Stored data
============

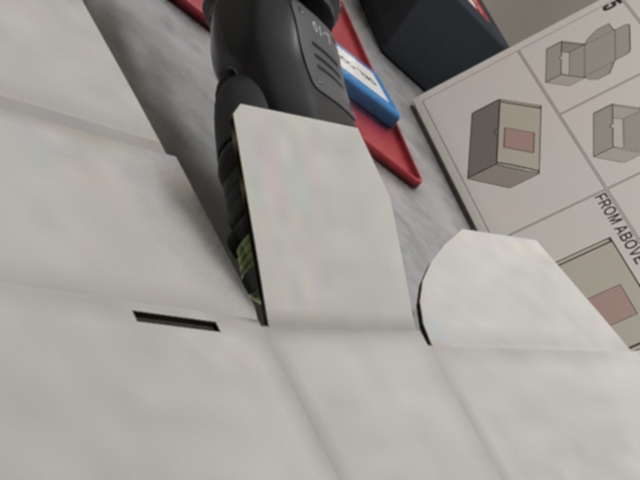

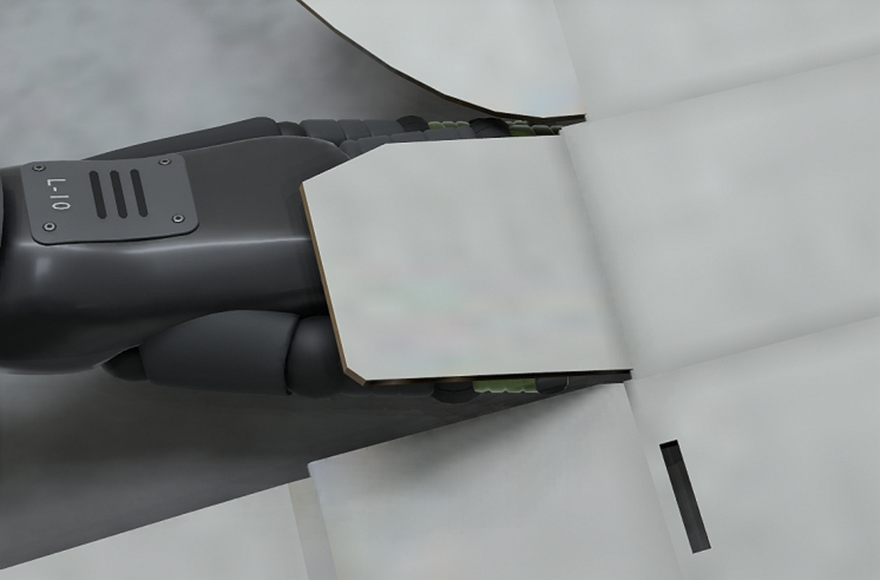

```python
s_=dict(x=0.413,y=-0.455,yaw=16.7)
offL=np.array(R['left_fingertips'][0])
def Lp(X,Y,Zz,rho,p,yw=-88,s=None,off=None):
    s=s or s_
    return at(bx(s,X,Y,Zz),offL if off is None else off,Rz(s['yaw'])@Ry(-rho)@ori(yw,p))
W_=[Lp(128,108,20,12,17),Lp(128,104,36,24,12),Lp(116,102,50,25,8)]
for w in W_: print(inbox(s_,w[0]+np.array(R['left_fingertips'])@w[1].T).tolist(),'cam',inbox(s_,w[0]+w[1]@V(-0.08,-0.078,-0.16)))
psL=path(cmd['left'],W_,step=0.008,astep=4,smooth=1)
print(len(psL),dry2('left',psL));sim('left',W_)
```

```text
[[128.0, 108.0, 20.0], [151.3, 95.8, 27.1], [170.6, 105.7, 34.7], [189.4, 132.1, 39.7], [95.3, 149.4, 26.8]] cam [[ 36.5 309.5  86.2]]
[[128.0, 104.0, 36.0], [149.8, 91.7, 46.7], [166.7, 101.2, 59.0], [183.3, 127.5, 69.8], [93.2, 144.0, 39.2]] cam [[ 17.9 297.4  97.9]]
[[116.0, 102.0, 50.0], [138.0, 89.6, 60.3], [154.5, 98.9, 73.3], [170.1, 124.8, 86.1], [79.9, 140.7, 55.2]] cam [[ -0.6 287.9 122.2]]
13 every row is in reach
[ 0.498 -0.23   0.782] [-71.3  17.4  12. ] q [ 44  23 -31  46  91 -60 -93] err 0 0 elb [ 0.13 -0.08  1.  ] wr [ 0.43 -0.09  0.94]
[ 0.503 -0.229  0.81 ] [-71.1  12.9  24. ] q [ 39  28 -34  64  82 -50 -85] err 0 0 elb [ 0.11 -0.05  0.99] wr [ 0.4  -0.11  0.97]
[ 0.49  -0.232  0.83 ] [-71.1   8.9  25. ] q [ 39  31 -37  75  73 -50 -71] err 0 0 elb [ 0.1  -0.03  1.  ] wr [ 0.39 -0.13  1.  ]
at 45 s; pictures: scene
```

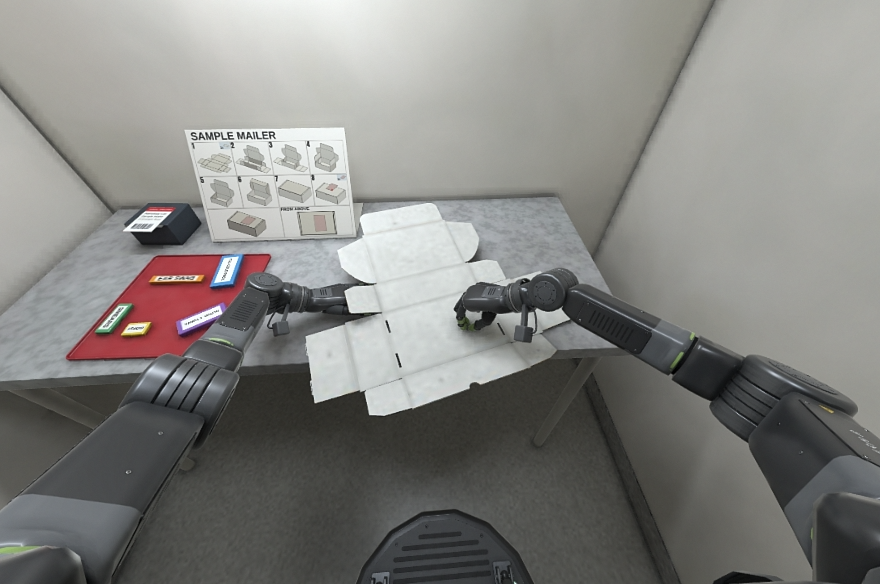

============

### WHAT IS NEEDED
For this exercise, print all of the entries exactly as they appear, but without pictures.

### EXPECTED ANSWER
```python
s_=dict(x=0.413,y=-0.455,yaw=16.7)
offL=np.array(R['left_fingertips'][0])
def Lp(X,Y,Zz,rho,p,yw=-88,s=None,off=None):
    s=s or s_
    return at(bx(s,X,Y,Zz),offL if off is None else off,Rz(s['yaw'])@Ry(-rho)@ori(yw,p))
W_=[Lp(128,108,20,12,17),Lp(128,104,36,24,12),Lp(116,102,50,25,8)]
for w in W_: print(inbox(s_,w[0]+np.array(R['left_fingertips'])@w[1].T).tolist(),'cam',inbox(s_,w[0]+w[1]@V(-0.08,-0.078,-0.16)))
psL=path(cmd['left'],W_,step=0.008,astep=4,smooth=1)
print(len(psL),dry2('left',psL));sim('left',W_)
```

```text
[[128.0, 108.0, 20.0], [151.3, 95.8, 27.1], [170.6, 105.7, 34.7], [189.4, 132.1, 39.7], [95.3, 149.4, 26.8]] cam [[ 36.5 309.5  86.2]]
[[128.0, 104.0, 36.0], [149.8, 91.7, 46.7], [166.7, 101.2, 59.0], [183.3, 127.5, 69.8], [93.2, 144.0, 39.2]] cam [[ 17.9 297.4  97.9]]
[[116.0, 102.0, 50.0], [138.0, 89.6, 60.3], [154.5, 98.9, 73.3], [170.1, 124.8, 86.1], [79.9, 140.7, 55.2]] cam [[ -0.6 287.9 122.2]]
13 every row is in reach
[ 0.498 -0.23   0.782] [-71.3  17.4  12. ] q [ 44  23 -31  46  91 -60 -93] err 0 0 elb [ 0.13 -0.08  1.  ] wr [ 0.43 -0.09  0.94]
[ 0.503 -0.229  0.81 ] [-71.1  12.9  24. ] q [ 39  28 -34  64  82 -50 -85] err 0 0 elb [ 0.11 -0.05  0.99] wr [ 0.4  -0.11  0.97]
[ 0.49  -0.232  0.83 ] [-71.1   8.9  25. ] q [ 39  31 -37  75  73 -50 -71] err 0 0 elb [ 0.1  -0.03  1.  ] wr [ 0.39 -0.13  1.  ]
at 45 s; pictures: scene
```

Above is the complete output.